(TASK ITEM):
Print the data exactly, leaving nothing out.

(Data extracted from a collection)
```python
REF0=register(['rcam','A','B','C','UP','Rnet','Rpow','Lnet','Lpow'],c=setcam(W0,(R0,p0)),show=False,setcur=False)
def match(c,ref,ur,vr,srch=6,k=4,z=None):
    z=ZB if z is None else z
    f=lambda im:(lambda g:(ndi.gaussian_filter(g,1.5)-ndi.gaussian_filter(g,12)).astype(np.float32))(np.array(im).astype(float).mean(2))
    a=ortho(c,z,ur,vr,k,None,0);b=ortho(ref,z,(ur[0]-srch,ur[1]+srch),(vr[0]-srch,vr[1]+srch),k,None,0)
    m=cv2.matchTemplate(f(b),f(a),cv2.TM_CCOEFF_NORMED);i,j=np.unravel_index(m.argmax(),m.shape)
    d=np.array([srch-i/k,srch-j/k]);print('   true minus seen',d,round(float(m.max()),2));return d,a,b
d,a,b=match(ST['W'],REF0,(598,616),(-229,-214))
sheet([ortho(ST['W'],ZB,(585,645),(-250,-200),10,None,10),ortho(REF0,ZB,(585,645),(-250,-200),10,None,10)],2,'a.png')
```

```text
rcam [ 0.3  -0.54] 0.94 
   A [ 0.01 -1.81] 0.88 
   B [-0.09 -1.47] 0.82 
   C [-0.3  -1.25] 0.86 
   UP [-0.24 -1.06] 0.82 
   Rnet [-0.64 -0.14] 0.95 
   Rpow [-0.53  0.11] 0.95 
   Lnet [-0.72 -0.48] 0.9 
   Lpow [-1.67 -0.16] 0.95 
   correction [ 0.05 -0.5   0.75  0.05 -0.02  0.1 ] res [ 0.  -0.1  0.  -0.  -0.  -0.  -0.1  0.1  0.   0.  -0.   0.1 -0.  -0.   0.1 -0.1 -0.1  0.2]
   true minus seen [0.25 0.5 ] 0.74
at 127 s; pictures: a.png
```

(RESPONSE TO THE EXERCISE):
```python
REF0=register(['rcam','A','B','C','UP','Rnet','Rpow','Lnet','Lpow'],c=setcam(W0,(R0,p0)),show=False,setcur=False)
def match(c,ref,ur,vr,srch=6,k=4,z=None):
    z=ZB if z is None else z
    f=lambda im:(lambda g:(ndi.gaussian_filter(g,1.5)-ndi.gaussian_filter(g,12)).astype(np.float32))(np.array(im).astype(float).mean(2))
    a=ortho(c,z,ur,vr,k,None,0);b=ortho(ref,z,(ur[0]-srch,ur[1]+srch),(vr[0]-srch,vr[1]+srch),k,None,0)
    m=cv2.matchTemplate(f(b),f(a),cv2.TM_CCOEFF_NORMED);i,j=np.unravel_index(m.argmax(),m.shape)
    d=np.array([srch-i/k,srch-j/k]);print('   true minus seen',d,round(float(m.max()),2));return d,a,b
d,a,b=match(ST['W'],REF0,(598,616),(-229,-214))
sheet([ortho(ST['W'],ZB,(585,645),(-250,-200),10,None,10),ortho(REF0,ZB,(585,645),(-250,-200),10,None,10)],2,'a.png')
```

```text
rcam [ 0.3  -0.54] 0.94 
   A [ 0.01 -1.81] 0.88 
   B [-0.09 -1.47] 0.82 
   C [-0.3  -1.25] 0.86 
   UP [-0.24 -1.06] 0.82 
   Rnet [-0.64 -0.14] 0.95 
   Rpow [-0.53  0.11] 0.95 
   Lnet [-0.72 -0.48] 0.9 
   Lpow [-1.67 -0.16] 0.95 
   correction [ 0.05 -0.5   0.75  0.05 -0.02  0.1 ] res [ 0.  -0.1  0.  -0.  -0.  -0.  -0.1  0.1  0.   0.  -0.   0.1 -0.  -0.   0.1 -0.1 -0.1  0.2]
   true minus seen [0.25 0.5 ] 0.74
at 127 s; pictures: a.png
```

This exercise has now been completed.